If you're like me, you're stuck on Windows at your day job.
I know, I know. But it's reality. No point in getting all upset about it.
On my mac, if I need to sync a large number of files between me and a remote disk, I have trusty rsync.
There are a number of utilities that offer support for rsync in Windows, but they aren't that good. Cygwin runs like a dog on my work box and it's really not an option. I did the whole Cygwin thing at my previous day job and since moving to my current one, I find that I'm much happier just using native tools. Besides, the only tool that matters has native Windows support so life is good.
I ran into the situation recently working remotely, though, where I had to copy a large number of files over and over again, after changing only a few of them, to a remote server. The copy would take about 2 or 3 minutes every time to copy the entire tree. At any given point, I may have only edited 2 or 3 files but the work involved with diffing the two directories or keeping track of edited files so that I could copy only the changes was outweighed by simply copying the tree over again.
More than that, I would delete files every now and again, and my method would break. In that event, I just deleted the whole remote tree and copied my entire tree into it again.
2 or 3 minutes, every 2 or 3 minutes, is a bit of an overhead.
What I wanted was rsync for Windows. I didn't get that, but I got something that fit my needs just as well.
SyncToy is a little utility written by Microsoft and published as a PowerToy. An aside: PowerToys are programs that should really be included in Windows but aren't for some reason. You really should install many of them. That's another post.
SyncToy sports the ability to set up a group of Folder Pairs and run them as needed. A Folder Pair can be set up several ways:
Synchronize: Watches both folders and makes them look the same if you change either end.

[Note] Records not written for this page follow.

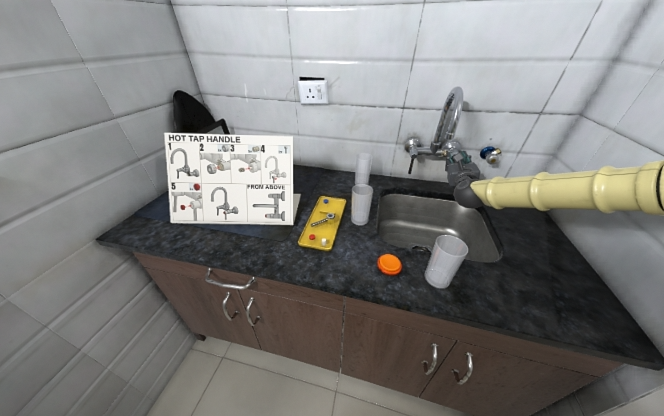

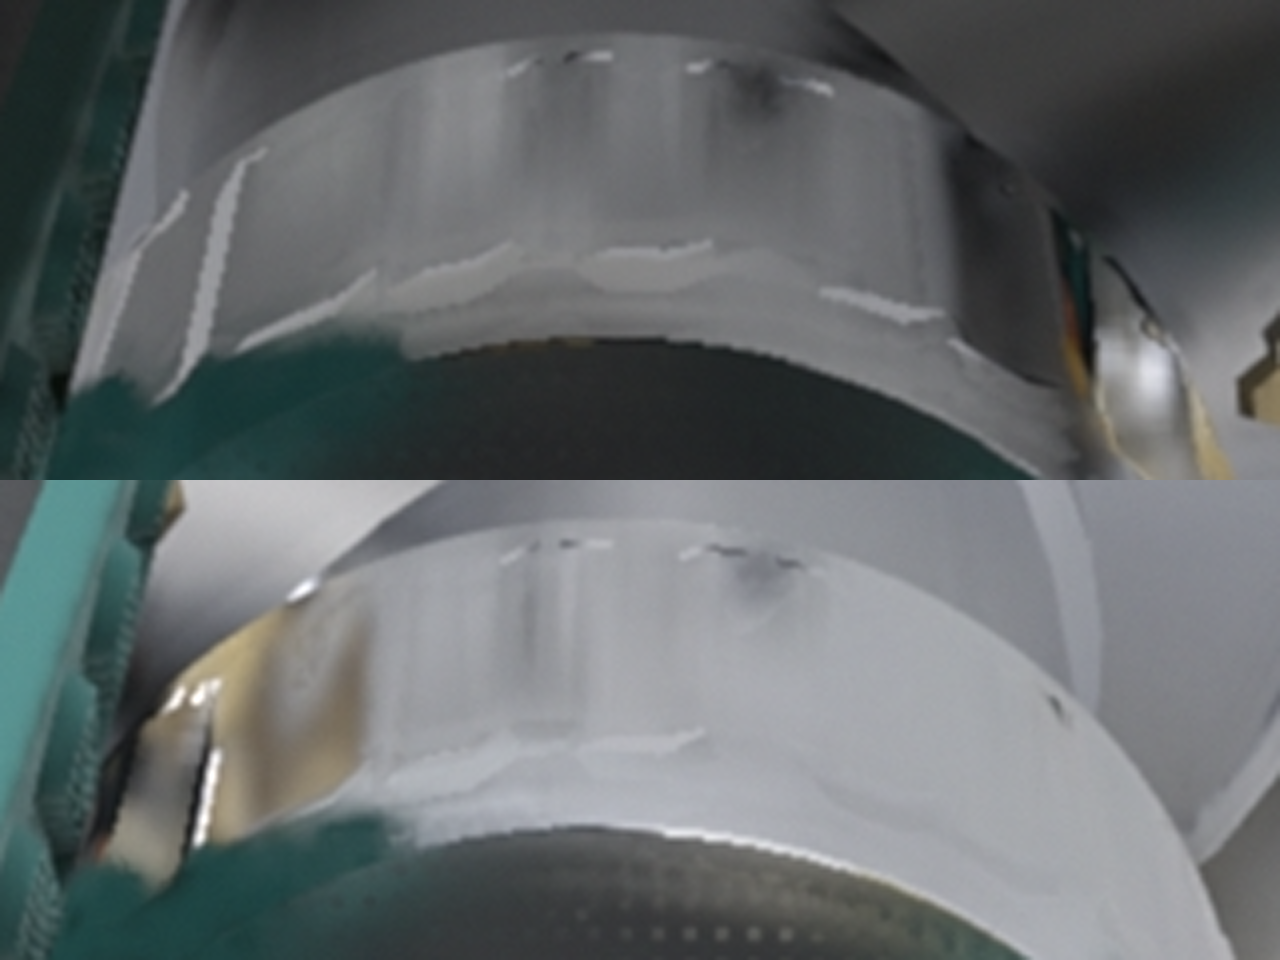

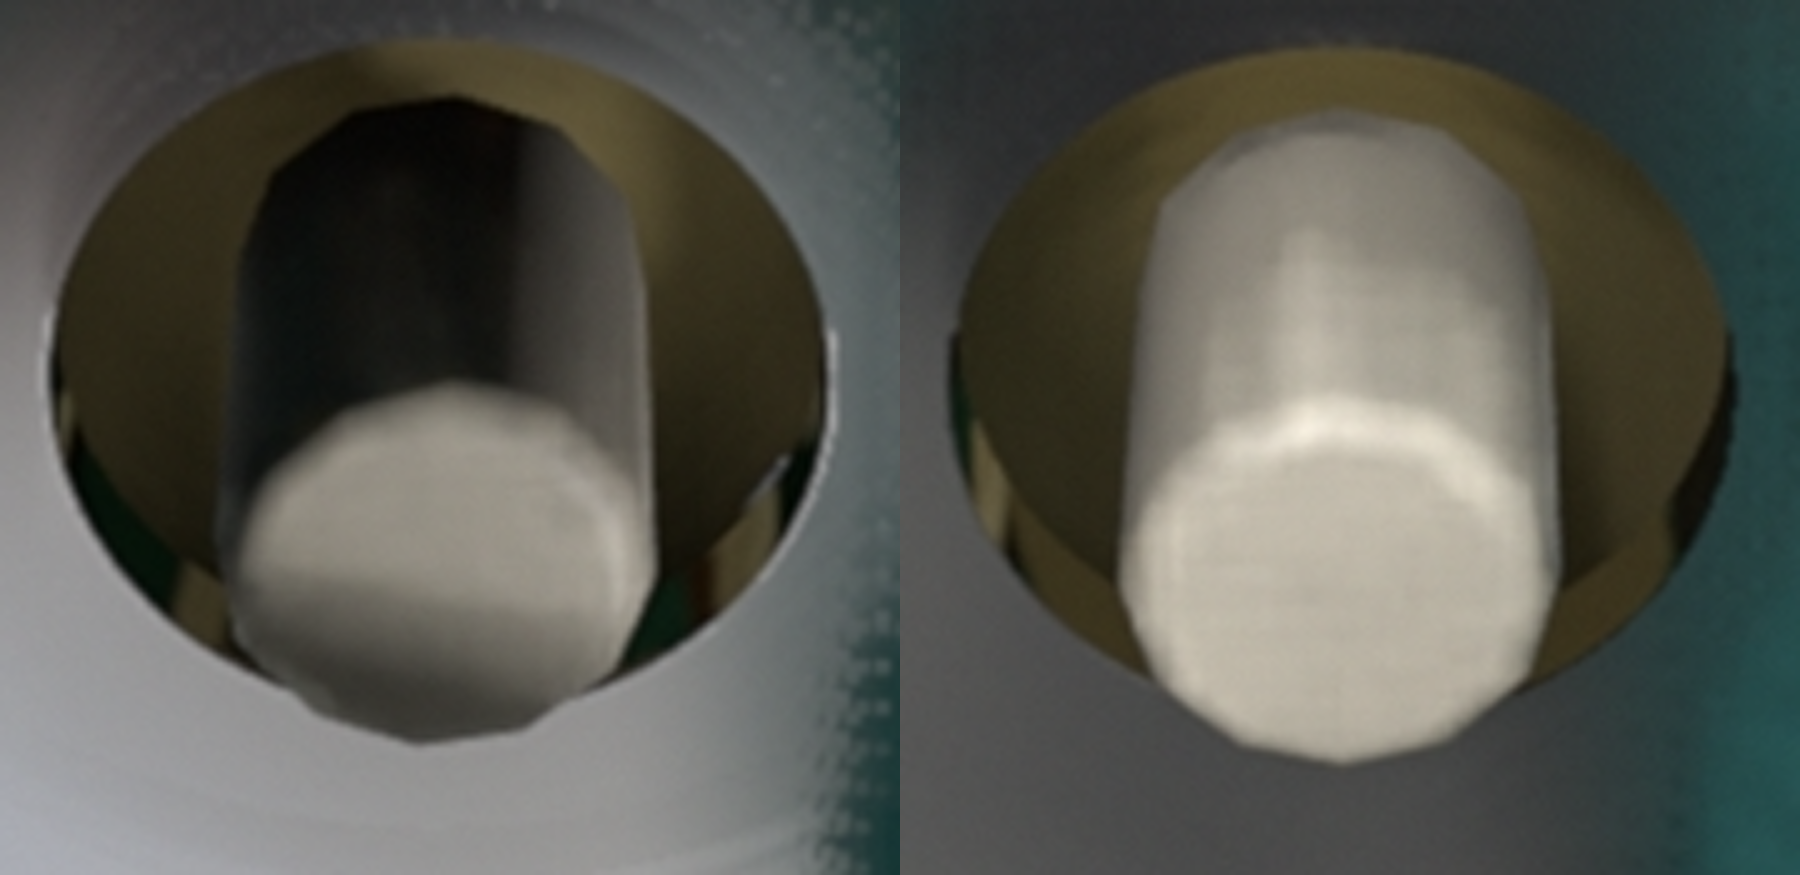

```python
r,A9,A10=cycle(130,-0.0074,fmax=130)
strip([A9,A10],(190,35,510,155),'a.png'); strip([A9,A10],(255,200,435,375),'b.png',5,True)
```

Echo: Only watches the left side. Renames, updates and deletes are all done on the right.
Contribute: New and updated files, with renames, are updated from left to right. Deletions, however, are not.
The way it works is by adding a little file on either end that contains metadata about your tree. The file can be easily ignored if your using something like git. When you run a sync, it just compares metadata in your files and only copies changes which ends up being nice and fast.
There is a GUI, but you definitely want a CLI for quickly syncing up your directories directly from Emacs. To do that, you just add /path/to/install/directory to your PATH variable and run SyncToyCmd -R to run all your Folder Pairs. If you have too many Folder Pairs, there is a variant that accepts a Folder Pair name which only syncs that. The command line output is nicely descriptive and you can run the entire thing from the command line.
Not the most ground breaking discovery in the world, but hopefully it's useful to others.